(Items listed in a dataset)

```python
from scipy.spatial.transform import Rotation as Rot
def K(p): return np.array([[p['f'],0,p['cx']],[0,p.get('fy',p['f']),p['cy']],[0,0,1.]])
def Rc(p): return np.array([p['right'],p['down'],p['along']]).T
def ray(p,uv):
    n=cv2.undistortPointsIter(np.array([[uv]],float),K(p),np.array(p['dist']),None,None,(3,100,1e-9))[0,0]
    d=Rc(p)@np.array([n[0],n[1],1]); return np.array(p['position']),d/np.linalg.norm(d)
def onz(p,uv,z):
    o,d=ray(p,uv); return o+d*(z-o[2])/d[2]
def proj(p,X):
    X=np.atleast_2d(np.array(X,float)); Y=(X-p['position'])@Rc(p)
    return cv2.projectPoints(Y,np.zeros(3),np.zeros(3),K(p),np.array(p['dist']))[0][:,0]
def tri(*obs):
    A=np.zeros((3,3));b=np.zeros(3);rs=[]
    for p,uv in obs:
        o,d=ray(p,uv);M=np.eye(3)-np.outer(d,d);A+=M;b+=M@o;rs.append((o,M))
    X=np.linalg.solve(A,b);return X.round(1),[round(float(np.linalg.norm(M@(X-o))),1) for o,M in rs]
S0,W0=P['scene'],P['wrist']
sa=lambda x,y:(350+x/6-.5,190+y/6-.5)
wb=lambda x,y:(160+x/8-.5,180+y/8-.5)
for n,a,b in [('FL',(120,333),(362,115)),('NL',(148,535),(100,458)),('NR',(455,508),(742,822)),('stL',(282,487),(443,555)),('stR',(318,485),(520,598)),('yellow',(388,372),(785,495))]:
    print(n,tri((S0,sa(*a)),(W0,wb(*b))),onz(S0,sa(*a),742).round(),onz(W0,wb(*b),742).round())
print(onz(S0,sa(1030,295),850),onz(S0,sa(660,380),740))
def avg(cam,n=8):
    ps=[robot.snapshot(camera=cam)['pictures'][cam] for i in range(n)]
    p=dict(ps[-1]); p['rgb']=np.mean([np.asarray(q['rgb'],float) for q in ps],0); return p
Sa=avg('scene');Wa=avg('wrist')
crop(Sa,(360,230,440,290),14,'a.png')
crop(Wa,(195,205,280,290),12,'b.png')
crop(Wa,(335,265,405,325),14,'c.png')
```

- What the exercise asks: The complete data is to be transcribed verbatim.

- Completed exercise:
```python
from scipy.spatial.transform import Rotation as Rot
def K(p): return np.array([[p['f'],0,p['cx']],[0,p.get('fy',p['f']),p['cy']],[0,0,1.]])
def Rc(p): return np.array([p['right'],p['down'],p['along']]).T
def ray(p,uv):
    n=cv2.undistortPointsIter(np.array([[uv]],float),K(p),np.array(p['dist']),None,None,(3,100,1e-9))[0,0]
    d=Rc(p)@np.array([n[0],n[1],1]); return np.array(p['position']),d/np.linalg.norm(d)
def onz(p,uv,z):
    o,d=ray(p,uv); return o+d*(z-o[2])/d[2]
def proj(p,X):
    X=np.atleast_2d(np.array(X,float)); Y=(X-p['position'])@Rc(p)
    return cv2.projectPoints(Y,np.zeros(3),np.zeros(3),K(p),np.array(p['dist']))[0][:,0]
def tri(*obs):
    A=np.zeros((3,3));b=np.zeros(3);rs=[]
    for p,uv in obs:
        o,d=ray(p,uv);M=np.eye(3)-np.outer(d,d);A+=M;b+=M@o;rs.append((o,M))
    X=np.linalg.solve(A,b);return X.round(1),[round(float(np.linalg.norm(M@(X-o))),1) for o,M in rs]
S0,W0=P['scene'],P['wrist']
sa=lambda x,y:(350+x/6-.5,190+y/6-.5)
wb=lambda x,y:(160+x/8-.5,180+y/8-.5)
for n,a,b in [('FL',(120,333),(362,115)),('NL',(148,535),(100,458)),('NR',(455,508),(742,822)),('stL',(282,487),(443,555)),('stR',(318,485),(520,598)),('yellow',(388,372),(785,495))]:
    print(n,tri((S0,sa(*a)),(W0,wb(*b))),onz(S0,sa(*a),742).round(),onz(W0,wb(*b),742).round())
print(onz(S0,sa(1030,295),850),onz(S0,sa(660,380),740))
def avg(cam,n=8):
    ps=[robot.snapshot(camera=cam)['pictures'][cam] for i in range(n)]
    p=dict(ps[-1]); p['rgb']=np.mean([np.asarray(q['rgb'],float) for q in ps],0); return p
Sa=avg('scene');Wa=avg('wrist')
crop(Sa,(360,230,440,290),14,'a.png')
crop(Wa,(195,205,280,290),12,'b.png')
crop(Wa,(335,265,405,325),14,'c.png')
```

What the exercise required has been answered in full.